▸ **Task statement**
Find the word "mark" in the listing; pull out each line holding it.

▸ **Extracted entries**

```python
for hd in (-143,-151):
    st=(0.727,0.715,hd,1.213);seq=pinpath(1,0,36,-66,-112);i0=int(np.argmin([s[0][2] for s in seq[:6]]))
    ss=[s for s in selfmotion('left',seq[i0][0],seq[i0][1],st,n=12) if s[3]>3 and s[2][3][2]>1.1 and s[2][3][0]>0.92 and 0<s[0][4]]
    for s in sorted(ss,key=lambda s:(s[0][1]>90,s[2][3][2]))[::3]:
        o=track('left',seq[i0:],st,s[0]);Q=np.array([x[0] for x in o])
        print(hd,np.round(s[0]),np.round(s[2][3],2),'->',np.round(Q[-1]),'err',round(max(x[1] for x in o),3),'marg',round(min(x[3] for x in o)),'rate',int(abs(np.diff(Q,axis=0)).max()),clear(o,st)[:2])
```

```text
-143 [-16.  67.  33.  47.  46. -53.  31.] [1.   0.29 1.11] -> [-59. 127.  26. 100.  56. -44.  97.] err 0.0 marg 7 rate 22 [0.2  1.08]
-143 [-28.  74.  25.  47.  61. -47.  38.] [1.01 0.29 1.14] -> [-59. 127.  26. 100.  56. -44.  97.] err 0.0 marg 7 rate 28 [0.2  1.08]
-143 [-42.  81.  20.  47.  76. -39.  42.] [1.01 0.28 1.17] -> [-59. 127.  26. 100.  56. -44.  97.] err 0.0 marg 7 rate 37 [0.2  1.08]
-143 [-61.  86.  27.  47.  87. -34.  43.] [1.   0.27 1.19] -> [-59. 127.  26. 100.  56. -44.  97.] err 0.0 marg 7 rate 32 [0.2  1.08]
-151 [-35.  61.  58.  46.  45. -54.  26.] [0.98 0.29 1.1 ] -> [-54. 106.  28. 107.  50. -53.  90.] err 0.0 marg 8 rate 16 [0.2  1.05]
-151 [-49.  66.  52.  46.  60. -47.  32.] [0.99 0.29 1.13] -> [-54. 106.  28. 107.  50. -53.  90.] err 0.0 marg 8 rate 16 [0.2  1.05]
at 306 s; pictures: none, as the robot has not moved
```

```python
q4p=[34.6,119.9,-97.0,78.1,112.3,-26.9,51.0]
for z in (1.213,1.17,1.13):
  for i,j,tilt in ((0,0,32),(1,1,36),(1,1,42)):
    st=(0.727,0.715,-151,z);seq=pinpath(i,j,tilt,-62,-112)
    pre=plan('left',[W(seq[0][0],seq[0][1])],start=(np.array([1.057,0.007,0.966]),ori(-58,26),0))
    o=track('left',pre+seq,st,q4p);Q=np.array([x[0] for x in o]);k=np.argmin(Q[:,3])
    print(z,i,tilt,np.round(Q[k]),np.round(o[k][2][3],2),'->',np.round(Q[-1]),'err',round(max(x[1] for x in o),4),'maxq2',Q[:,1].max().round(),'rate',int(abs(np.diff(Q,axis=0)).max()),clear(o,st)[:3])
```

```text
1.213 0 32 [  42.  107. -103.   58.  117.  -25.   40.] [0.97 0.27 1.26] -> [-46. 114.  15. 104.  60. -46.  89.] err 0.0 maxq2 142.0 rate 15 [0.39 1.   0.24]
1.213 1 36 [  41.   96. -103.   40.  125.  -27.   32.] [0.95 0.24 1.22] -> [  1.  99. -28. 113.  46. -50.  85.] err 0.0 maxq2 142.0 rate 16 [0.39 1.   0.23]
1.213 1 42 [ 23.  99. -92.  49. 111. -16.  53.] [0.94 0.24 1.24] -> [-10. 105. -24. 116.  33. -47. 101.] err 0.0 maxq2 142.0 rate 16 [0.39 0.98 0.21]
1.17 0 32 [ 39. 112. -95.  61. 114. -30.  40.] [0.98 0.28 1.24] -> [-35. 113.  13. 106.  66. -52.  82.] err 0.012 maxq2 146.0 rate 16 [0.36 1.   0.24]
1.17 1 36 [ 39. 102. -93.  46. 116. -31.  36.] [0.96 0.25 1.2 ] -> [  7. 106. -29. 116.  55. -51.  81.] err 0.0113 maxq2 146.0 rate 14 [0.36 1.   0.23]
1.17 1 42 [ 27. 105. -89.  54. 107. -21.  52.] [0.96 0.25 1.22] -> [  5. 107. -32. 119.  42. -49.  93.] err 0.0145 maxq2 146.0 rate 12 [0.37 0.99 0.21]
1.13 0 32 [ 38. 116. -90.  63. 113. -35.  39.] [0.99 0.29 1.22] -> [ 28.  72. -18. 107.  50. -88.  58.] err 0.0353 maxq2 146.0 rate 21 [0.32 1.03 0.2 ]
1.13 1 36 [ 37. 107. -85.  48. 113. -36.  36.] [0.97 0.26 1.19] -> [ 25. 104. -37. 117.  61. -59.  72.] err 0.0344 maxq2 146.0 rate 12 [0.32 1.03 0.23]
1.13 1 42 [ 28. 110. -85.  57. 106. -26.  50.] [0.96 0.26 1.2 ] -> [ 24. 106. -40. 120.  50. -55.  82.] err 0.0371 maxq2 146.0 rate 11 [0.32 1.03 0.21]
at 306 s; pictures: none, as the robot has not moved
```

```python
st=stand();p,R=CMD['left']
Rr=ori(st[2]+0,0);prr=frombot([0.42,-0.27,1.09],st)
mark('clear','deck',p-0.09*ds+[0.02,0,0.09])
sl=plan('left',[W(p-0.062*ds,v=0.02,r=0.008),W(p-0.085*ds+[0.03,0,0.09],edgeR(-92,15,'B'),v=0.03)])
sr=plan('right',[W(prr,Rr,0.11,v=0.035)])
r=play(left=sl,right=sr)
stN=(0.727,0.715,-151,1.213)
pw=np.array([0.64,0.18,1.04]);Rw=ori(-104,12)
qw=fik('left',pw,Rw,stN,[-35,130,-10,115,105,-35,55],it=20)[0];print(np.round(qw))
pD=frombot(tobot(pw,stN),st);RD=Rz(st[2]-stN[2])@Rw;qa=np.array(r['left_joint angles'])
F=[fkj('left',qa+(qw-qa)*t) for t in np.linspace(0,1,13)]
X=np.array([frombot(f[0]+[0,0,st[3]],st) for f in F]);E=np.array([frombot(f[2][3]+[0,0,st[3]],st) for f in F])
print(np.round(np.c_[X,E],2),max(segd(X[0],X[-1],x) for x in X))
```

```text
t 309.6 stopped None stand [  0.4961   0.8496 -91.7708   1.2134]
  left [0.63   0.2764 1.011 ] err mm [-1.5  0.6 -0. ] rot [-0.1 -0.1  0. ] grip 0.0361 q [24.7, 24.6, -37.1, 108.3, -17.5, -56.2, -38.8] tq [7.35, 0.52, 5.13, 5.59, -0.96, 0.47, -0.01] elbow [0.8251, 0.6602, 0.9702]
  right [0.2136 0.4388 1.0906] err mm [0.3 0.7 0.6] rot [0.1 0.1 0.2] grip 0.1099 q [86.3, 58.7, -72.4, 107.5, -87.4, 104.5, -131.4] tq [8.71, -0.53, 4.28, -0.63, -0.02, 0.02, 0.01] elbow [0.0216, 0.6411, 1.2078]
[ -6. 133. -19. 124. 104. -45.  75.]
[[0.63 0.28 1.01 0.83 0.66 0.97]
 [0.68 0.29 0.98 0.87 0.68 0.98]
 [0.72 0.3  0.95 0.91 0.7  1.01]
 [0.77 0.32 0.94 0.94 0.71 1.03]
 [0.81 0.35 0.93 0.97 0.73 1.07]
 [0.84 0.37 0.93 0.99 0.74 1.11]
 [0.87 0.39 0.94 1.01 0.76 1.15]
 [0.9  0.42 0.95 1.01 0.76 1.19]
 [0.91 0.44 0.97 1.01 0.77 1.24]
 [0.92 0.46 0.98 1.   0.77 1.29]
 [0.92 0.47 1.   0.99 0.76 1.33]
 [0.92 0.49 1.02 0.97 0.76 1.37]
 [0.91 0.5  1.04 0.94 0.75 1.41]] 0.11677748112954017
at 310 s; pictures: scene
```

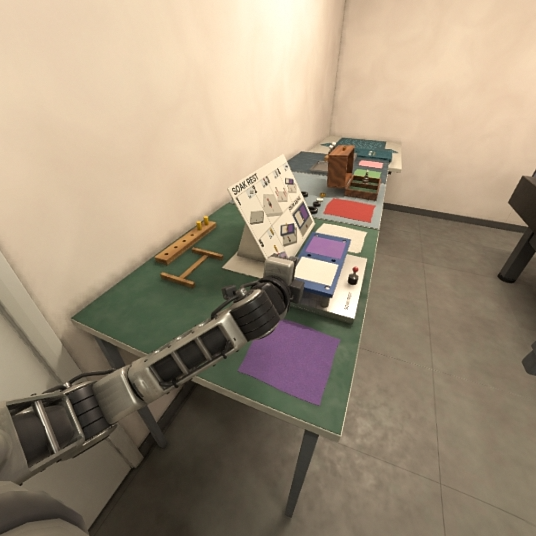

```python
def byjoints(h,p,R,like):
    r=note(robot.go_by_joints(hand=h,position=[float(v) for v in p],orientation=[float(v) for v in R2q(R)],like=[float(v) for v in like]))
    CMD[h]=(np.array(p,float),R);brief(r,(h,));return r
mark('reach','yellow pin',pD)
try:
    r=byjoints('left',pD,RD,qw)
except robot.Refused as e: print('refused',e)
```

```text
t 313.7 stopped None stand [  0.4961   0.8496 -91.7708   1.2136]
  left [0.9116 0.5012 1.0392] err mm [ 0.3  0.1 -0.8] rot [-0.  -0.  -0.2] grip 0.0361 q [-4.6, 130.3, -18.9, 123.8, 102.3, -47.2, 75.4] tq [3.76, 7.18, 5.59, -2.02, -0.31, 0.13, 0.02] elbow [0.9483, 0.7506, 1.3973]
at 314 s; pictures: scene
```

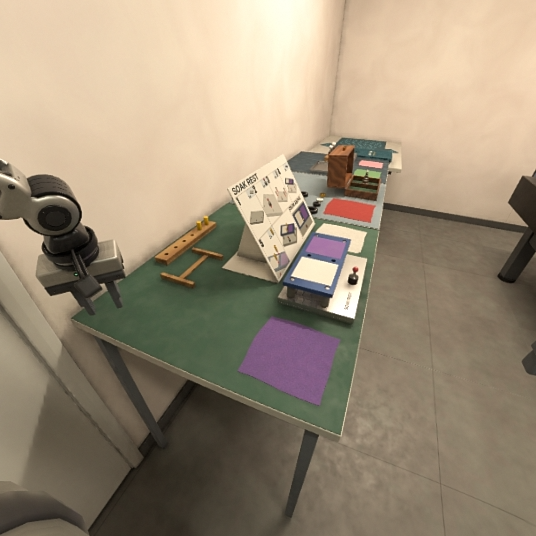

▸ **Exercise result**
mark('clear','deck',p-0.09*ds+[0.02,0,0.09])
mark('reach','yellow pin',pD)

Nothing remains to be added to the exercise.